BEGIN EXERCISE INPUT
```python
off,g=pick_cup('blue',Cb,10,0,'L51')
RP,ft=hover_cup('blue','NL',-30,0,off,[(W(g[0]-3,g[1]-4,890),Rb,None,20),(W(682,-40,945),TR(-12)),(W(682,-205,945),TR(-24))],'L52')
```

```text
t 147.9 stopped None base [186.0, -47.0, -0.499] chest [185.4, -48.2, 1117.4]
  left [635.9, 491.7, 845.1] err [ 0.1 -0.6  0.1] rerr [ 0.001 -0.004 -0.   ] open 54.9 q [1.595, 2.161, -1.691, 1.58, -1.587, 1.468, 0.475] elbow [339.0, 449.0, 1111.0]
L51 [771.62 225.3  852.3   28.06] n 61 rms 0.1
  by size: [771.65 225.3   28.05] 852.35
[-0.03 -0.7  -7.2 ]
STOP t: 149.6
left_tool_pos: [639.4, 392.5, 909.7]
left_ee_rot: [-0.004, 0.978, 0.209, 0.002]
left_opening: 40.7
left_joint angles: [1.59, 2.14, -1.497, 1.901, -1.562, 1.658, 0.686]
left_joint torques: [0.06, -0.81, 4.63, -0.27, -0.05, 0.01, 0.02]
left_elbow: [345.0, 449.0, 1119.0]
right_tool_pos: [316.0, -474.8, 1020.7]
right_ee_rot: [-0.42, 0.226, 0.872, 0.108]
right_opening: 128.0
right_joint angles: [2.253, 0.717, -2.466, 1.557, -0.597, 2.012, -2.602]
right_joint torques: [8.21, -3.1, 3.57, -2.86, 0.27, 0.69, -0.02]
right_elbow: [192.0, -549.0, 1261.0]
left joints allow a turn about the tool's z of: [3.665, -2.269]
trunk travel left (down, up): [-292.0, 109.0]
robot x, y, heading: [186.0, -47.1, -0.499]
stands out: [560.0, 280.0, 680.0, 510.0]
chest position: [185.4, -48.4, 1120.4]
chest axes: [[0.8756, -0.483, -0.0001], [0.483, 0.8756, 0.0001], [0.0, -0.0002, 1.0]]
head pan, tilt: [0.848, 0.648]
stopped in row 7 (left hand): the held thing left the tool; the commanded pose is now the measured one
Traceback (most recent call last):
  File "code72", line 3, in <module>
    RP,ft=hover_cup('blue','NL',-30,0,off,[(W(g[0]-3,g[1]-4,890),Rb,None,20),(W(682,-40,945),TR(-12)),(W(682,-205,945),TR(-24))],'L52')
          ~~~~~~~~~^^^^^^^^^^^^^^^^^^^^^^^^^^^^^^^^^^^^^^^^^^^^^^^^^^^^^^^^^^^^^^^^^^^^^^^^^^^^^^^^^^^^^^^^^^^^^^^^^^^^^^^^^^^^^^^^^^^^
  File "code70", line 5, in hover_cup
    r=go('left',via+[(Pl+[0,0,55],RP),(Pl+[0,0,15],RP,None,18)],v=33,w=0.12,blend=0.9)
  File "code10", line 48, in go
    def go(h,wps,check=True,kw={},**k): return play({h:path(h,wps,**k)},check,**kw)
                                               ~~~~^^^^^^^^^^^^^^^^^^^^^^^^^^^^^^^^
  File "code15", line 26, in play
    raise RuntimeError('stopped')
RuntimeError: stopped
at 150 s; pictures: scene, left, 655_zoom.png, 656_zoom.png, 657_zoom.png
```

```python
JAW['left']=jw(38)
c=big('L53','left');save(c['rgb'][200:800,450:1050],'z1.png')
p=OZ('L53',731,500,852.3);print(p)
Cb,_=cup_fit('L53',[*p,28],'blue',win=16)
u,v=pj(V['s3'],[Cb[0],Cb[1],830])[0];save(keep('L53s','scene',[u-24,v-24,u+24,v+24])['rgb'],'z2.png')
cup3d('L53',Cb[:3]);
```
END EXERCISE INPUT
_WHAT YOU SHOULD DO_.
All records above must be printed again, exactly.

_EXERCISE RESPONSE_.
```python
off,g=pick_cup('blue',Cb,10,0,'L51')
RP,ft=hover_cup('blue','NL',-30,0,off,[(W(g[0]-3,g[1]-4,890),Rb,None,20),(W(682,-40,945),TR(-12)),(W(682,-205,945),TR(-24))],'L52')
```

```text
t 147.9 stopped None base [186.0, -47.0, -0.499] chest [185.4, -48.2, 1117.4]
  left [635.9, 491.7, 845.1] err [ 0.1 -0.6  0.1] rerr [ 0.001 -0.004 -0.   ] open 54.9 q [1.595, 2.161, -1.691, 1.58, -1.587, 1.468, 0.475] elbow [339.0, 449.0, 1111.0]
L51 [771.62 225.3  852.3   28.06] n 61 rms 0.1
  by size: [771.65 225.3   28.05] 852.35
[-0.03 -0.7  -7.2 ]
STOP t: 149.6
left_tool_pos: [639.4, 392.5, 909.7]
left_ee_rot: [-0.004, 0.978, 0.209, 0.002]
left_opening: 40.7
left_joint angles: [1.59, 2.14, -1.497, 1.901, -1.562, 1.658, 0.686]
left_joint torques: [0.06, -0.81, 4.63, -0.27, -0.05, 0.01, 0.02]
left_elbow: [345.0, 449.0, 1119.0]
right_tool_pos: [316.0, -474.8, 1020.7]
right_ee_rot: [-0.42, 0.226, 0.872, 0.108]
right_opening: 128.0
right_joint angles: [2.253, 0.717, -2.466, 1.557, -0.597, 2.012, -2.602]
right_joint torques: [8.21, -3.1, 3.57, -2.86, 0.27, 0.69, -0.02]
right_elbow: [192.0, -549.0, 1261.0]
left joints allow a turn about the tool's z of: [3.665, -2.269]
trunk travel left (down, up): [-292.0, 109.0]
robot x, y, heading: [186.0, -47.1, -0.499]
stands out: [560.0, 280.0, 680.0, 510.0]
chest position: [185.4, -48.4, 1120.4]
chest axes: [[0.8756, -0.483, -0.0001], [0.483, 0.8756, 0.0001], [0.0, -0.0002, 1.0]]
head pan, tilt: [0.848, 0.648]
stopped in row 7 (left hand): the held thing left the tool; the commanded pose is now the measured one
Traceback (most recent call last):
  File "code72", line 3, in <module>
    RP,ft=hover_cup('blue','NL',-30,0,off,[(W(g[0]-3,g[1]-4,890),Rb,None,20),(W(682,-40,945),TR(-12)),(W(682,-205,945),TR(-24))],'L52')
          ~~~~~~~~~^^^^^^^^^^^^^^^^^^^^^^^^^^^^^^^^^^^^^^^^^^^^^^^^^^^^^^^^^^^^^^^^^^^^^^^^^^^^^^^^^^^^^^^^^^^^^^^^^^^^^^^^^^^^^^^^^^^^
  File "code70", line 5, in hover_cup
    r=go('left',via+[(Pl+[0,0,55],RP),(Pl+[0,0,15],RP,None,18)],v=33,w=0.12,blend=0.9)
  File "code10", line 48, in go
    def go(h,wps,check=True,kw={},**k): return play({h:path(h,wps,**k)},check,**kw)
                                               ~~~~^^^^^^^^^^^^^^^^^^^^^^^^^^^^^^^^
  File "code15", line 26, in play
    raise RuntimeError('stopped')
RuntimeError: stopped
at 150 s; pictures: scene, left, 655_zoom.png, 656_zoom.png, 657_zoom.png
```

```python
JAW['left']=jw(38)
c=big('L53','left');save(c['rgb'][200:800,450:1050],'z1.png')
p=OZ('L53',731,500,852.3);print(p)
Cb,_=cup_fit('L53',[*p,28],'blue',win=16)
u,v=pj(V['s3'],[Cb[0],Cb[1],830])[0];save(keep('L53s','scene',[u-24,v-24,u+24,v+24])['rgb'],'z2.png')
cup3d('L53',Cb[:3]);
```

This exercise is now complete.